Most important, the state could invest in transportation infrastructure to remake old roads and bridges and ensure interstates are accessible to huge trucks.

Many states in the eastern part of the country have similar problems with aging transportation infrastructure. However, Missouri’s issues are more problematic for shippers because of our central location.

“Whether you are going north and south or east and west, Missouri is right in the dead center,” Latham said.

Missouri’s infrastructure problems are also exacerbated by the state’s natural geography. Ozark hills can be tough for trucks of all sizes. Missouri’s many river and stream crossings also multiply the chances that an out-of-date bridge could block a route.

Many stakeholders in Missouri agree that the state needs to boost transportation funding and remake the state’s transportation infrastructure. A major effort would likely require new taxes.

While improved roads would be ideal, Latham said Missouri and other states could make a positive difference by simply harmonizing how they regulate superloads.
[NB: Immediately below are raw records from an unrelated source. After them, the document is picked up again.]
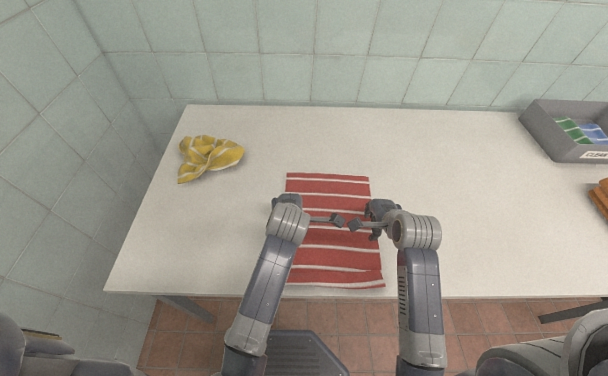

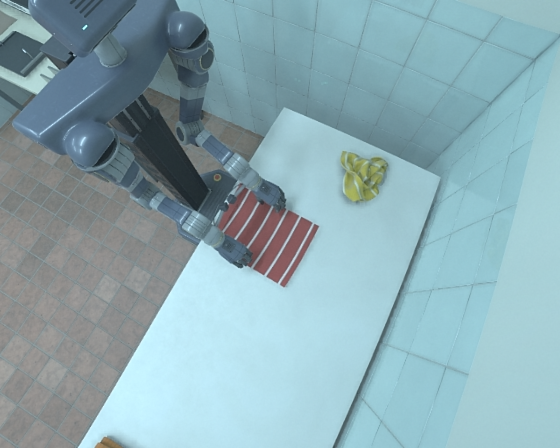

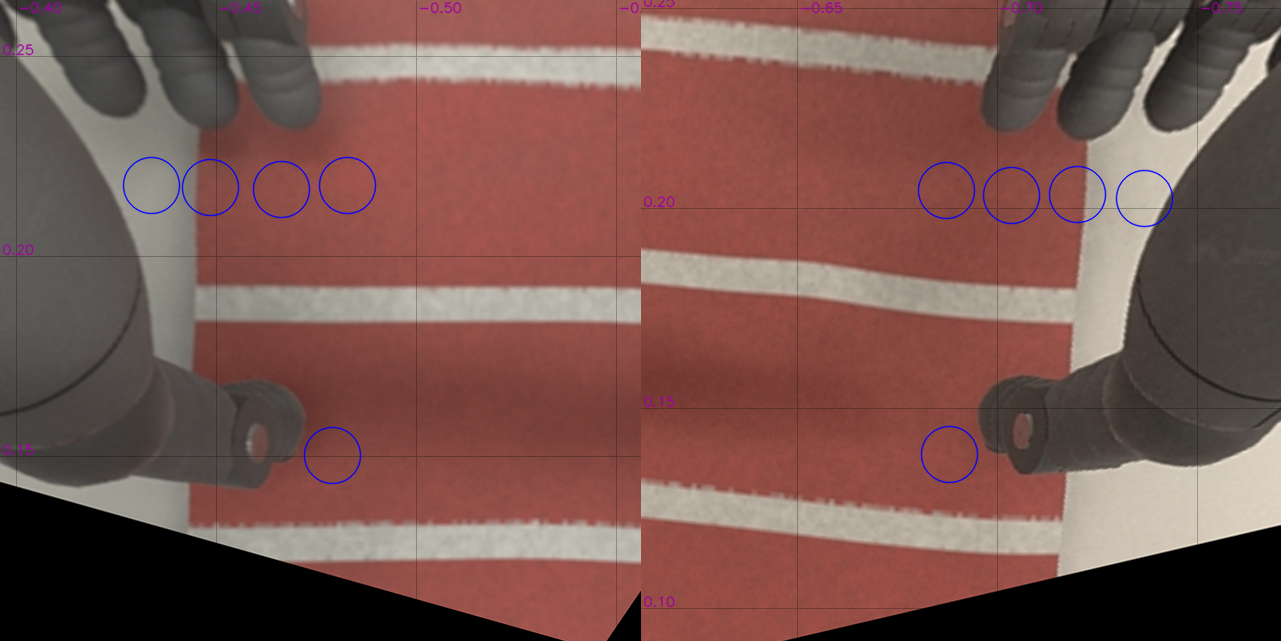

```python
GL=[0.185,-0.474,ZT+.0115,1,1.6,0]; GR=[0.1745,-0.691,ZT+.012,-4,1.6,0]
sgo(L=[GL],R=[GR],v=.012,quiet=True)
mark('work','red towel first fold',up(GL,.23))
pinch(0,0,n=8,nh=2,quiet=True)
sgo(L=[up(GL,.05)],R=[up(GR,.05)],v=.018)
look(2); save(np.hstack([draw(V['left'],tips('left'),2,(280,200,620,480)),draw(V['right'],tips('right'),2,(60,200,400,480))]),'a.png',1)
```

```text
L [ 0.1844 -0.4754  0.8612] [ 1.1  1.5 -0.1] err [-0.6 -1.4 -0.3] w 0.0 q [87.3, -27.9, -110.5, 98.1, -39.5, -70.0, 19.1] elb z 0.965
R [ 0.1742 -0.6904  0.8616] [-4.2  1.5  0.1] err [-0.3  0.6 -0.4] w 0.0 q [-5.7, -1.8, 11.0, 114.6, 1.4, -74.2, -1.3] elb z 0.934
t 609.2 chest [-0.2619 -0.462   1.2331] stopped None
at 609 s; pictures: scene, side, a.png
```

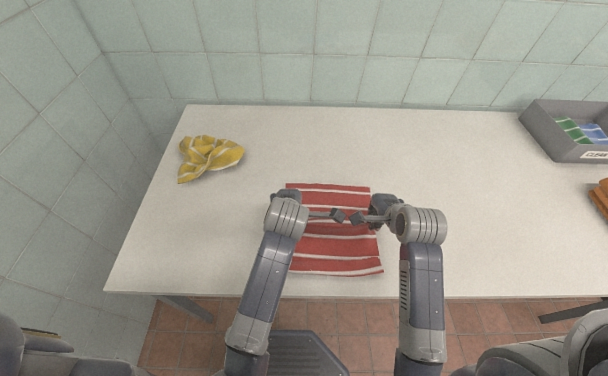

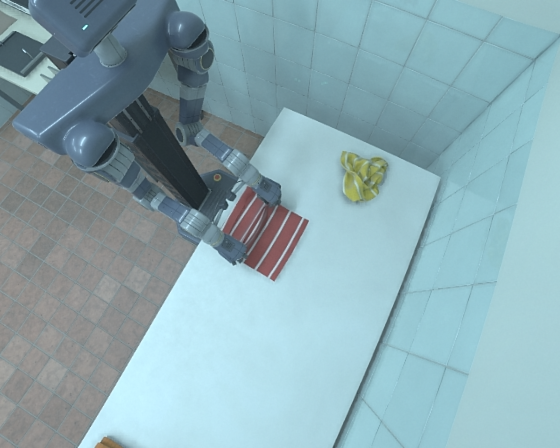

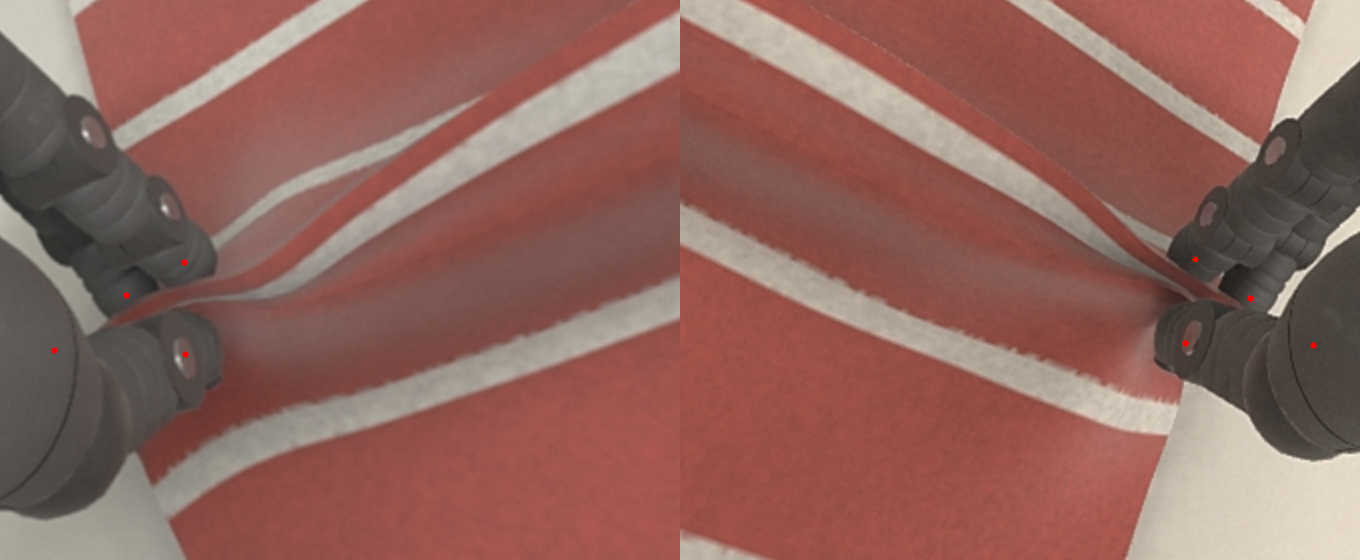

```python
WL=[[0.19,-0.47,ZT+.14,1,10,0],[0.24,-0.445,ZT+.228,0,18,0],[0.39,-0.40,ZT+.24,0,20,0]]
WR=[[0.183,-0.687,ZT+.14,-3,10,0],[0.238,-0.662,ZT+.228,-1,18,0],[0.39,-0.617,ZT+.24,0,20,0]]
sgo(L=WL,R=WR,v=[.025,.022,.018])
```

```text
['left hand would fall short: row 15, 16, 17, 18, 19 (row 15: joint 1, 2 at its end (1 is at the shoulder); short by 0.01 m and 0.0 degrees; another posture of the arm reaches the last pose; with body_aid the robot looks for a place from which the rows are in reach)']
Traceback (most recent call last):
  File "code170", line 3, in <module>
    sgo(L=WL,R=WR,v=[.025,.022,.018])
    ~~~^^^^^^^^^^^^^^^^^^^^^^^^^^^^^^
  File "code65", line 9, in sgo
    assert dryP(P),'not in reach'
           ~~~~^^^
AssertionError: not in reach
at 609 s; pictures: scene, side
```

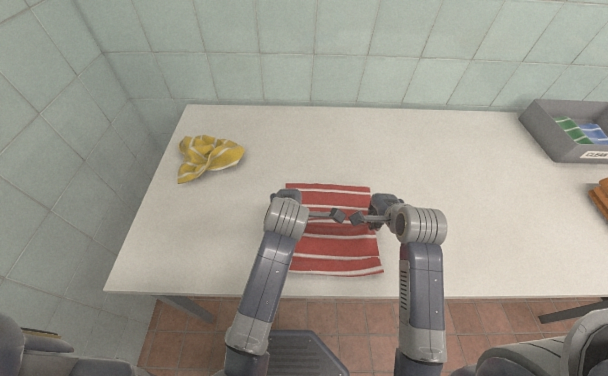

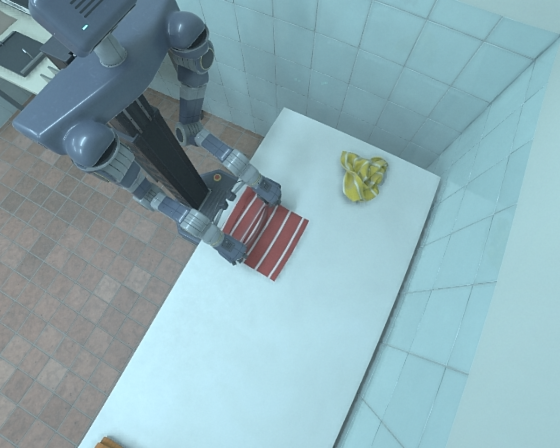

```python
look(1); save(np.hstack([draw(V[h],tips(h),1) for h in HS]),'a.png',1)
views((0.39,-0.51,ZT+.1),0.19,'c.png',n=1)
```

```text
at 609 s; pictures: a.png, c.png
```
“When we have to cross state borders, each state is like its own little country,” she said. “Each has its own set of rules we have to go by.”

She said that at some state borders, superloads have to stop just to switch from one color of flag to another in order to satisfy the regulations in each state.

The Missouri Department of Transportation is actively working to address this problem. Marion said his division recently completed a review of its regulations. It’s proposing to clarify or eliminate 64 percent of the division’s current rules.

As part of that review, his team discovered that Missouri is one of the only states in the region that require extra-heavy shipments — even ones that aren’t especially tall or wide — to have law enforcement escorts. Marion said that’s not needed in every situation.

“We hope to be able to rescind that rule so it won’t be quite a burden on the industry,” he said.

Going further, Marion also recently helped form a regional committee, of which he is the chairman, that is working to standardize regulations across state lines.

“One of our goals is to at least get the 10 Midwestern states to harmonize and be closer in our regulations,” he said. “Then carriers moving within our region won’t have quite so many obstacles.”